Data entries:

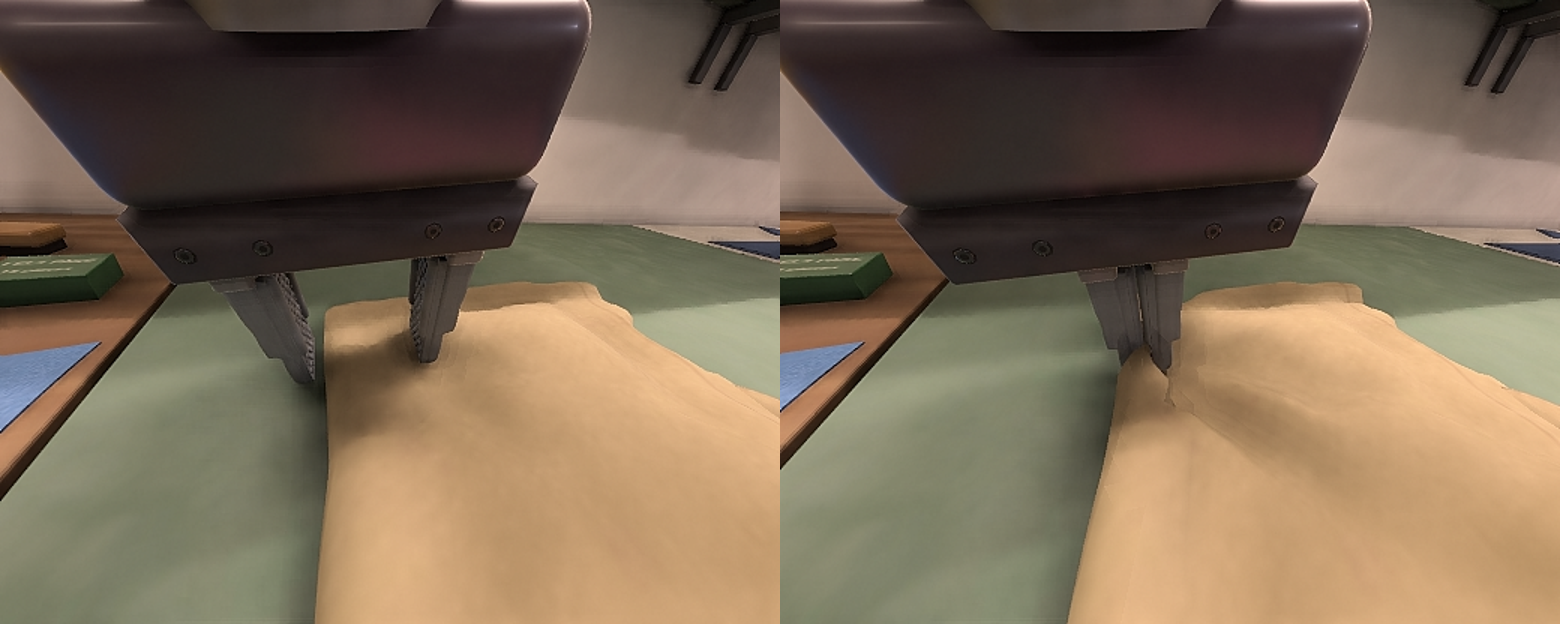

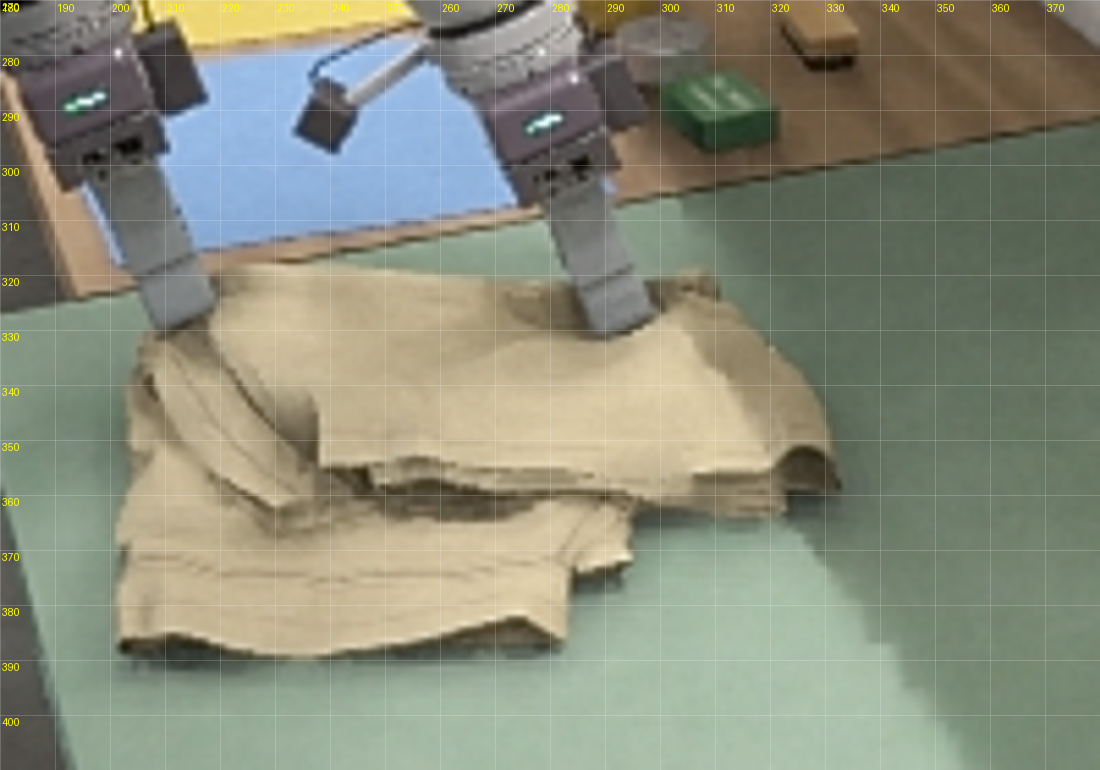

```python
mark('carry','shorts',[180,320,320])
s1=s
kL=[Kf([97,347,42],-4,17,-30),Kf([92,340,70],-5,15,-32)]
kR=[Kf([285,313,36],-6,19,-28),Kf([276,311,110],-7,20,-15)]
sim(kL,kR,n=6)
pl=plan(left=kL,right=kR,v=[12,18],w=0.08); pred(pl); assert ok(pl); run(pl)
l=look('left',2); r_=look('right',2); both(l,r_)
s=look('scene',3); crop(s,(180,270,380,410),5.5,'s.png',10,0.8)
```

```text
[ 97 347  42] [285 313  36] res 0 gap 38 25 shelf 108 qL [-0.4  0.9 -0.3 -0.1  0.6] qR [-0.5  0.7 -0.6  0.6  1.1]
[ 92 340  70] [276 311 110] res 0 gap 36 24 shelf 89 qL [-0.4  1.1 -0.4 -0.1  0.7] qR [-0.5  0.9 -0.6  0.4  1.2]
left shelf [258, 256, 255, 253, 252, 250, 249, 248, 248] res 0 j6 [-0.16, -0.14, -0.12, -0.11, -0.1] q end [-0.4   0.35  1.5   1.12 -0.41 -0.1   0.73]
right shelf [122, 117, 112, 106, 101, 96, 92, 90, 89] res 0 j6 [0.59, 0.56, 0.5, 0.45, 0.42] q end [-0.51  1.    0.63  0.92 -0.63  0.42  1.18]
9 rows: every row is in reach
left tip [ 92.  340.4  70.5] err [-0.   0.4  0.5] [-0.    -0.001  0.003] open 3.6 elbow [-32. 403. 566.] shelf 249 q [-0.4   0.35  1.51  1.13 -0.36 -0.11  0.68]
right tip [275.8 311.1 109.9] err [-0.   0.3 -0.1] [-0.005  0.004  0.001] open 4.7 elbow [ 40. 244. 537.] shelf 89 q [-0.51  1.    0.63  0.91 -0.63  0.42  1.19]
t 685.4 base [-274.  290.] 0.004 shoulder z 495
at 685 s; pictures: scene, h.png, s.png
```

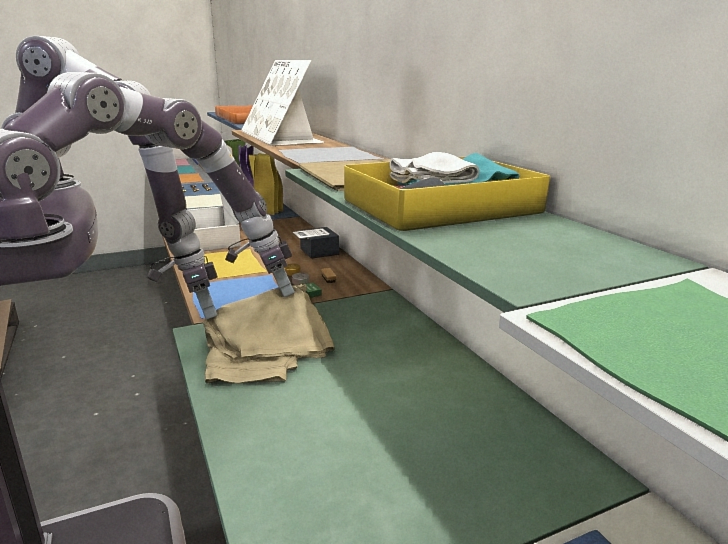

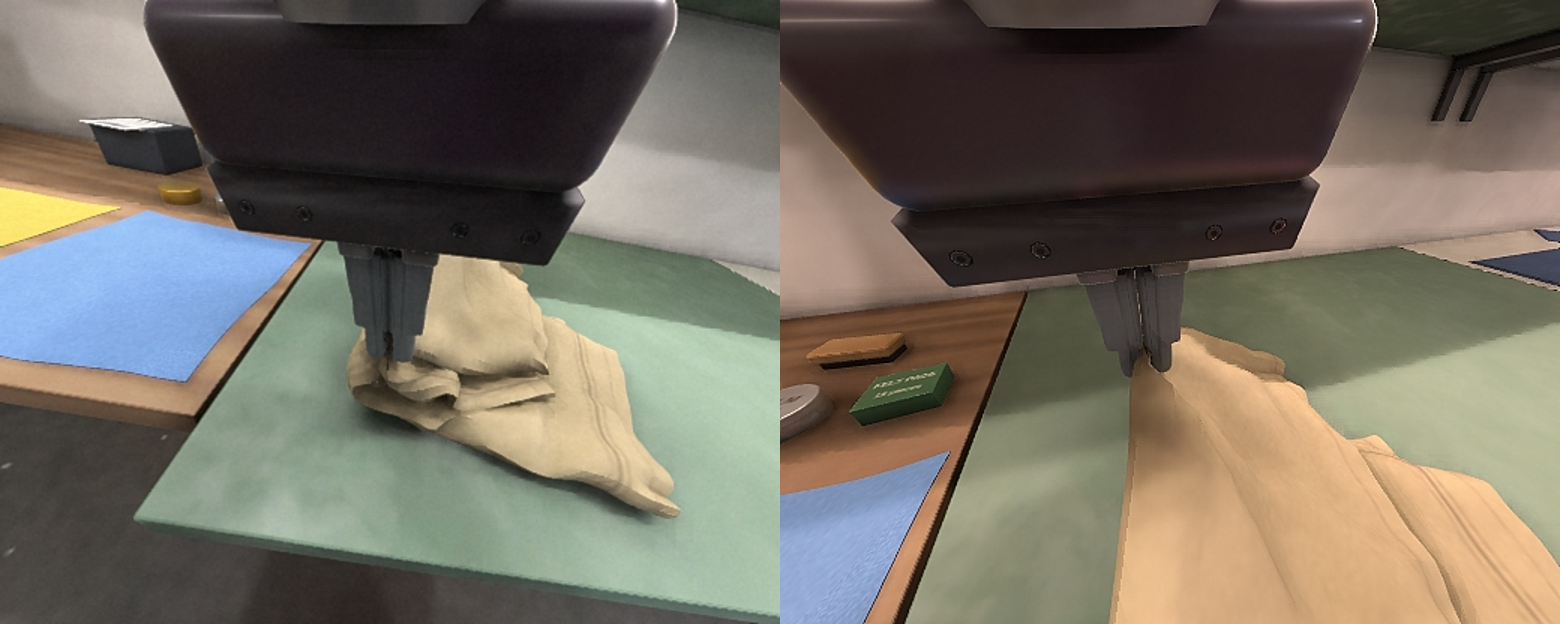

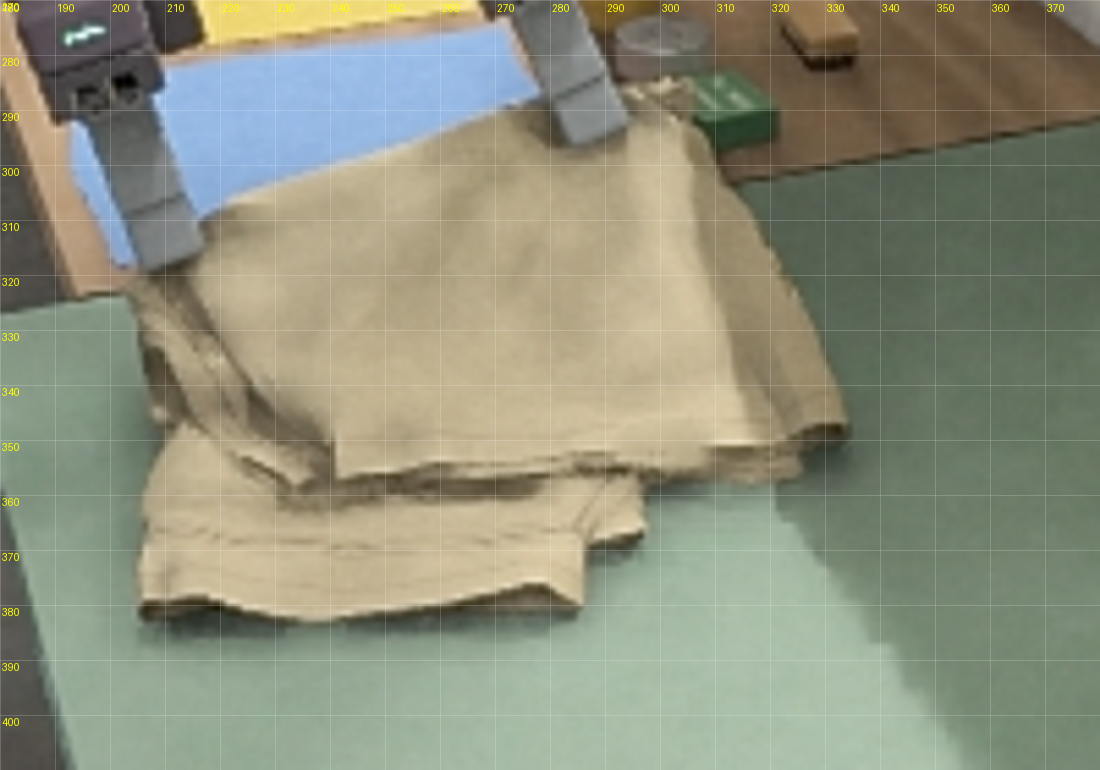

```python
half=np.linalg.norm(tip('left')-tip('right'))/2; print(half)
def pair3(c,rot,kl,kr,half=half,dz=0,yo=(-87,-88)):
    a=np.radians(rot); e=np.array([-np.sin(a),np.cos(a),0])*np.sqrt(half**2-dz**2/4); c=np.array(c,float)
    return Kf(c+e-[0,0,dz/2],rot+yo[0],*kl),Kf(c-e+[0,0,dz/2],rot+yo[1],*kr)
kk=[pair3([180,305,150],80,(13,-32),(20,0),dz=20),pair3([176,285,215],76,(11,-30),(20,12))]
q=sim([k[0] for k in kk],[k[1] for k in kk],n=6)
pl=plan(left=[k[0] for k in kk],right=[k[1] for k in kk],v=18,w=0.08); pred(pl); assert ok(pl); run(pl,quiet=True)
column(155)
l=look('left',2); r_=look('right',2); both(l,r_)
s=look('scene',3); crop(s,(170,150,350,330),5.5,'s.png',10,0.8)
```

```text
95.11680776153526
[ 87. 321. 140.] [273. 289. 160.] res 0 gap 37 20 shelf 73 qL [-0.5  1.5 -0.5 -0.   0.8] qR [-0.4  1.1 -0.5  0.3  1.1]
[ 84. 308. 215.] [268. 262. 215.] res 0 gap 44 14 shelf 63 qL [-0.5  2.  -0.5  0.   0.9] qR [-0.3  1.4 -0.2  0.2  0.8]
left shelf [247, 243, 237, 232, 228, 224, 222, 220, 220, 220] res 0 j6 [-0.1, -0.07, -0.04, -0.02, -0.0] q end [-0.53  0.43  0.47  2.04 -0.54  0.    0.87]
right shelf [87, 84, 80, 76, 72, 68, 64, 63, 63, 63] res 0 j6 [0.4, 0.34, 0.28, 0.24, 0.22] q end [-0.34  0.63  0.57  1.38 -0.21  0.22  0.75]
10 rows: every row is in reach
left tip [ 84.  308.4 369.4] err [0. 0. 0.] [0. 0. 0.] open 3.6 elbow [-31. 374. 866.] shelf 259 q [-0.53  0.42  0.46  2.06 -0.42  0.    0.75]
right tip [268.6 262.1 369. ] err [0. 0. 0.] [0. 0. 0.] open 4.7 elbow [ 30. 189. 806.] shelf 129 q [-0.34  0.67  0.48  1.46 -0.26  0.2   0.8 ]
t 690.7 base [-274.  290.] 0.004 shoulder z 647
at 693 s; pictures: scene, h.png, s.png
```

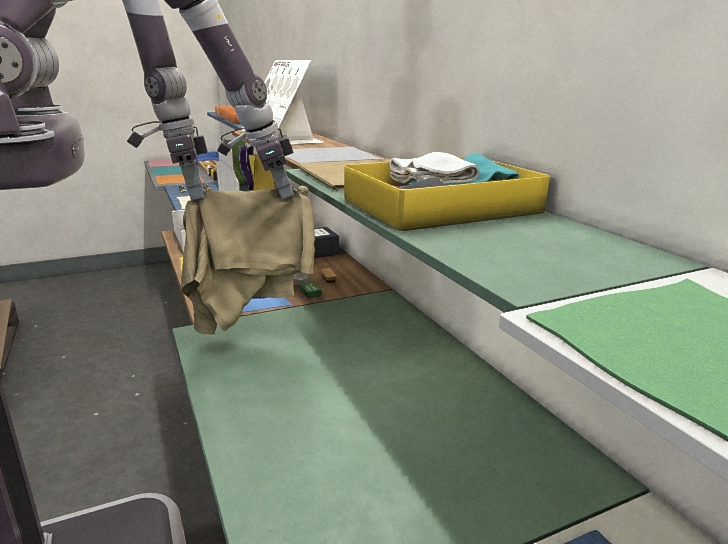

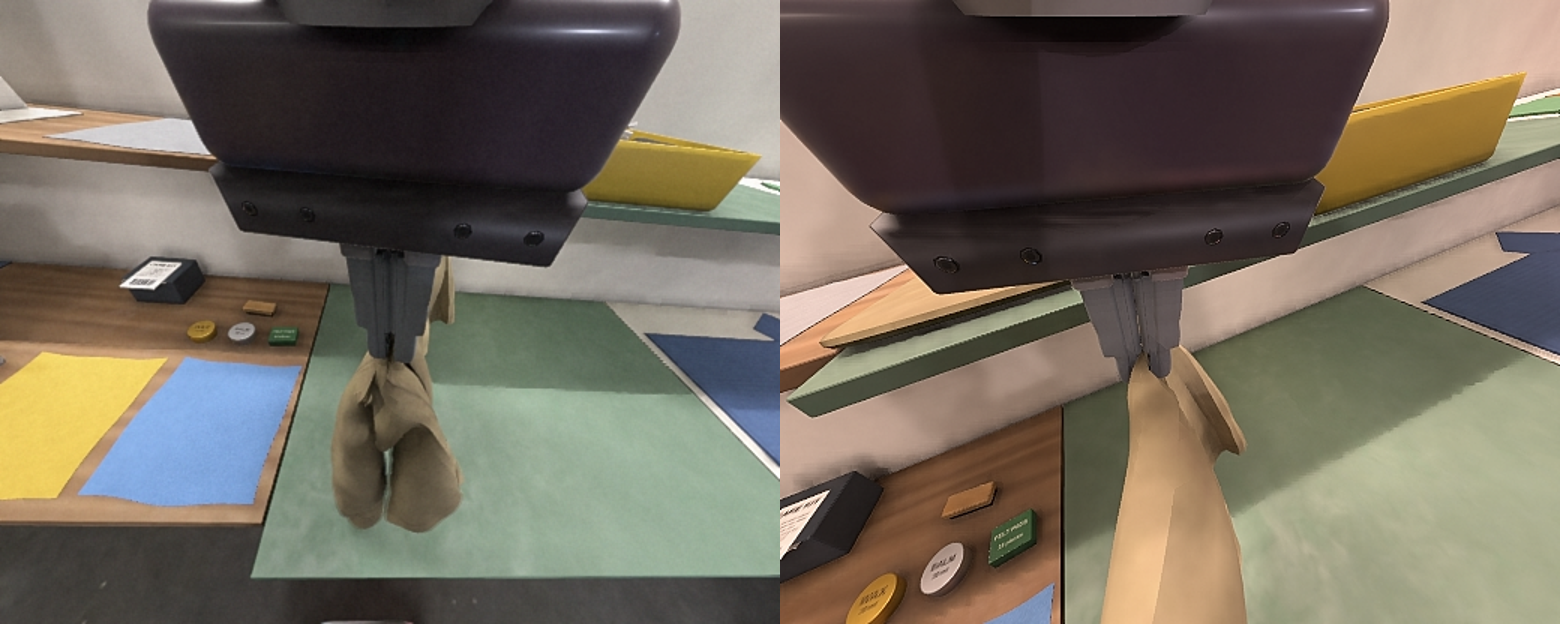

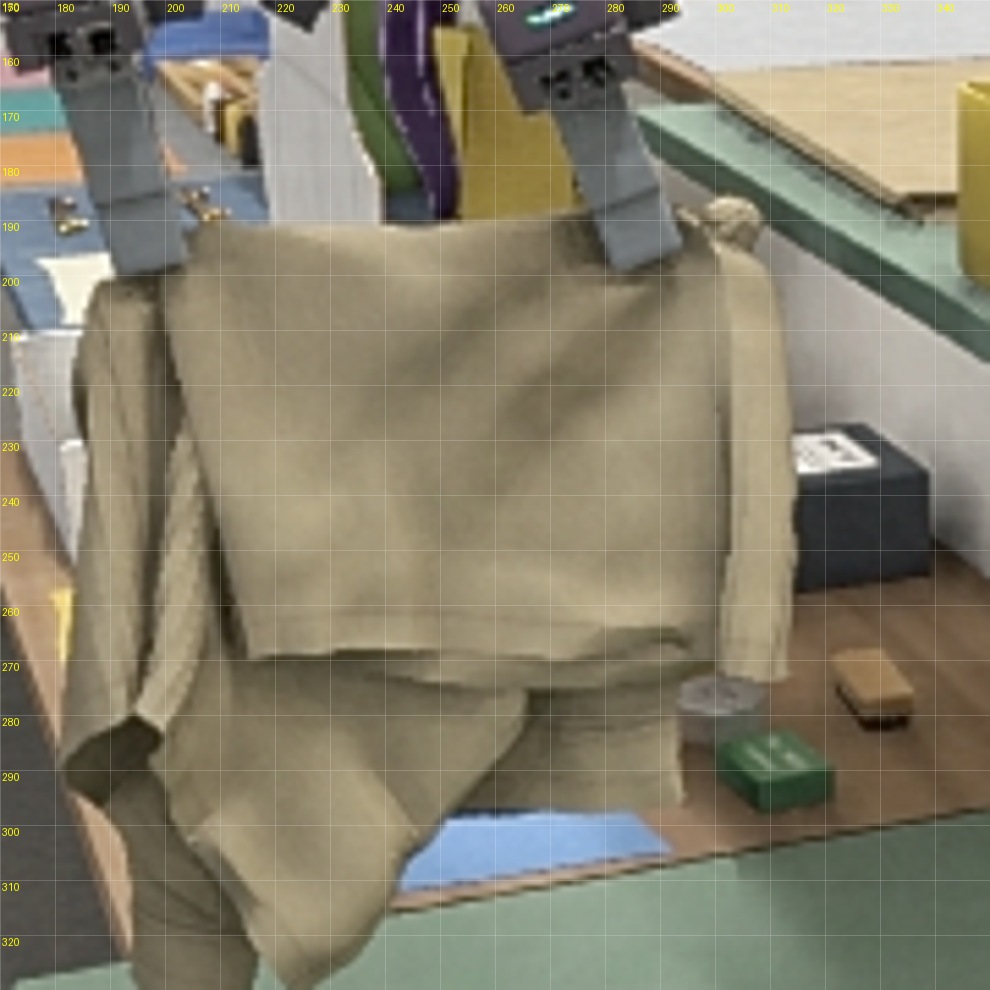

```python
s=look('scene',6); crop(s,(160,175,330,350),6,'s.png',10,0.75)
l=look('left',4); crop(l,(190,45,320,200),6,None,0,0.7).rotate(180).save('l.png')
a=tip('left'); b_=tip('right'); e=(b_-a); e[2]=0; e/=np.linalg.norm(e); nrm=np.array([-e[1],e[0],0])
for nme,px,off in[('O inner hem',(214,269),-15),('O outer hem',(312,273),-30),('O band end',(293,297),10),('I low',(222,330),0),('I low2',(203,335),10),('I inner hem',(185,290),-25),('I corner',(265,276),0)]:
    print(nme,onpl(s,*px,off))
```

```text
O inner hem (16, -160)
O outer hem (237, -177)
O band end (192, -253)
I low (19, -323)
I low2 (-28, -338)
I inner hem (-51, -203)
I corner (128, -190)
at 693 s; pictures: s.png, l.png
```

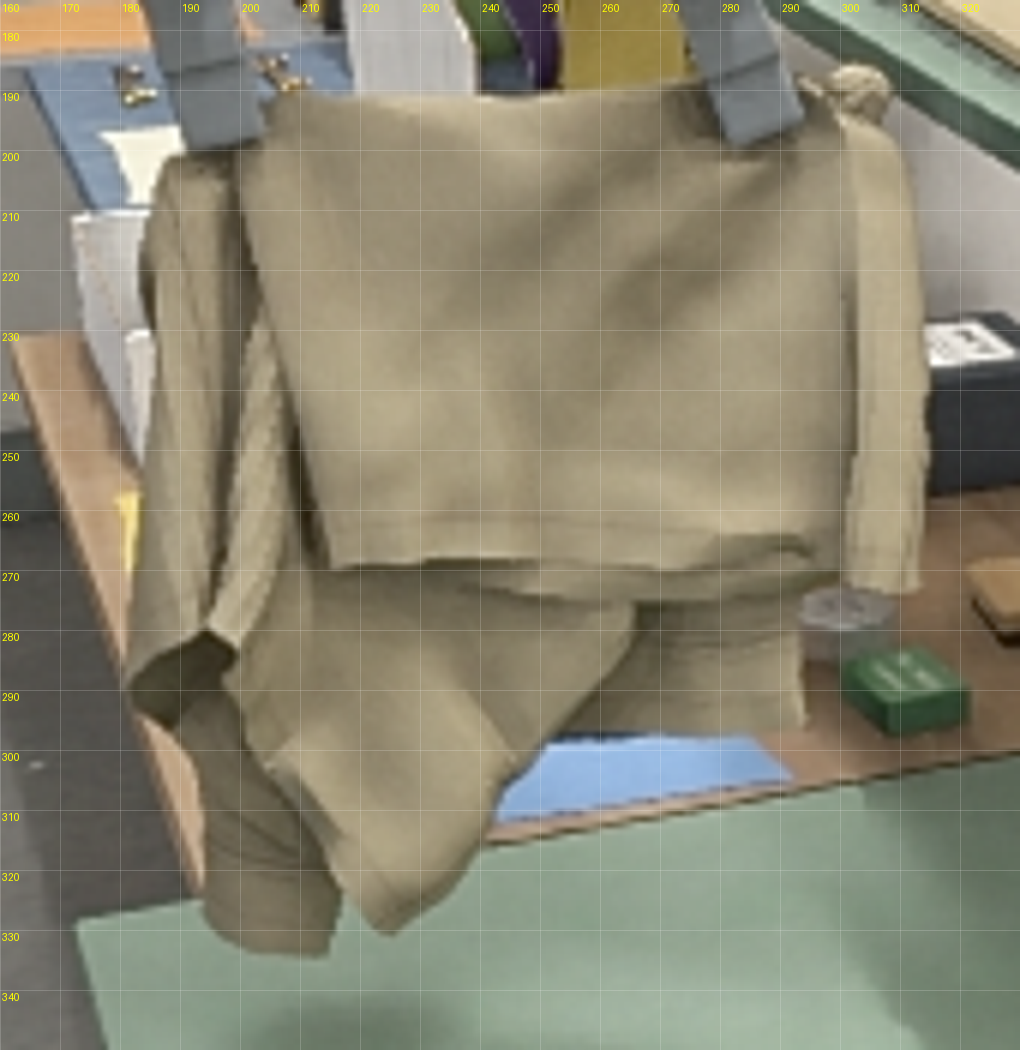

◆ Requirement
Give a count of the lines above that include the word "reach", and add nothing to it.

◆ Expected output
2